Потом, за женщинами с повышенным давлением, о которых не все знали, что у них повышенное давление, повернули остальные — повернули просто потому, что автобусы уже подъехали вплотную и бессмысленно было отказываться от них.
Автобусы заглатывали людей с фантастической быстротой. Распорядитель метался, как ошпаренный, от машины к машине, но разве могли люди, увлеченные делом, услышать его осипший голос. А распорядитель, багровея от усилий, упорно требовал приличий и уважения к закону:
— Евреи, как вам не стыдно! Евреи, я оторву шаме-са Илию от гроба, и он вам скажет, как это называется. Вы знаете, как это называется!
Но все были заняты, и ни у кого не было времени послушать, как это называется, и тогда распорядитель закричал сиплым своим голосом:
— Евреи, вспомните, мы же хороним раввина, а не сапожника!
Автобусы, до отказа забитые людьми, тяжело поднимались в гору, минуя гроб с телом раввина Иосифа Диаманта. Шамес Илия прикрыл веками свои белые, как известковая пена, глаза. Люди в автобусах, все до одного, смотрели влево, потому что справа от них, над дорогой, параллельно дороге, вперед ногами, покачивался в своем деревянном некрашеном ящике ребе Иосиф.
— Позор, — шептал про себя распорядитель, — он не заслужил этого.
А Илия Райак, прослушивая натужное гудение моторов, говорил себе в тысячный раз, что люди — это животные, которым что богу свечка, что черту кочерга — нет никакой разницы. И, как в чадном дыму, проплывали перед закрытыми глазами шамеса тридцать шестой год, когда его, агента, взяли в первый раз, сорок восьмой год, когда его, космополита, взяли во второй раз, и декабрь пятьдесят второго года, когда его, опять агента, взяли в третий раз. Теперь Илия Райак работал переплетчиком на фабрике "Картонажник” и уже никого не боялся и ничему не удивлялся. И день он проводил в ожидании вечера, когда вздрогнет испуганный язычок свечи и на коричневом, как сношенные человеческие зубы, пергаменте проступят витиеватые буквы, которым тридцать пять веков, и душные мудрые слова иврита, которым еще больше.

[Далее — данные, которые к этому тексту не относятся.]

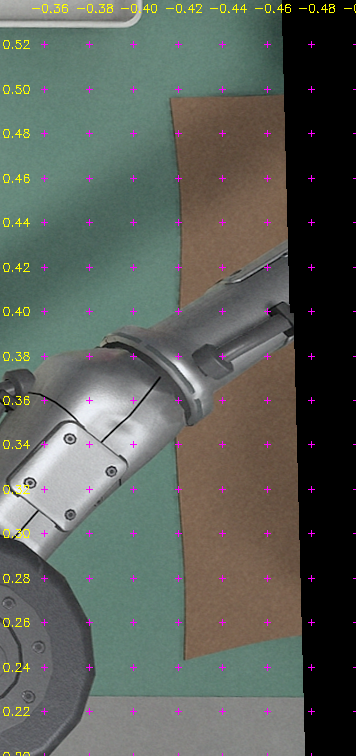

На развилке, в одном квартале от ворот кладбища, головной автобус остановился. Высадив пассажиров, он отъехал в сторону. Потом на его месте встали второй, третий, четвертый, одним словом, все двадцать автобусов, и высадили своих пассажиров. Люди уходили с дороги на пустырь, чтобы не оказаться впереди покойника. Здесь, на пустыре, разбившись кучками, они ожидали ребе, и, когда он, покачиваясь на чужих плечах, поровнялся с ними, они двинулись в обход, сзади, и опять, как на Костецкой, за ребе тянулась толпа длиной в полкилометра.
Яма для Иосифа Диаманта была приготовлена в самом почетном, первом ряду, почти впритык к кладбищенской конторе. Об этом распорядился лично Яков Иванович Бувайлюк, подполковник в отставке, управдел третьего еврейского кладбища. Яма была короткая, узкая и невозможно было постичь, как разместятся тысячи людей вокруг этой ямы. Едва гроб миновал кромку ворот, задние ряды устремились вперед и на добрую сотню шагов обогнали нерасторопные первые ряды.
Когда гроб опустили подле ямы, Розалия Куц и старик с солдатским орденом, протискиваясь сбоку в толпу, срамили ее и упорно требовали совести.
Они пробились к гробу, когда произносил свое последнее слово представитель московской общины ребе Ихиль Файдыш. Он говорил о благочестии Иосифа Диаманта, о его самоотверженном служении людям, о его мудром сердце и сладостных, как стихи Иегуды Галеви, словах богу и людям.
— Ибо, — возвысил внезапно голос гость из Москвы, — он был подобен мудрецам,
…что молча мыслят,
Глядя, как с веселой трелью
Подле них порхают птицы.
— Ибо, — воскликнул Ихиль Файдыш, — он и в старые годы подобен был мальчику, который
Убегал, чтоб освежиться,
В сад, в цветущий сад агады,
Где так много старых сказок,
Подлинных чудесных былей,
Житий мучеников славных,
Песен, мудрых изречений,
Небылиц таких забавных,
Полных чистой пылкой веры.
— Но воля господа не подвластна суду человеческому, и чередование дел господних люди называют временем. И пришло время…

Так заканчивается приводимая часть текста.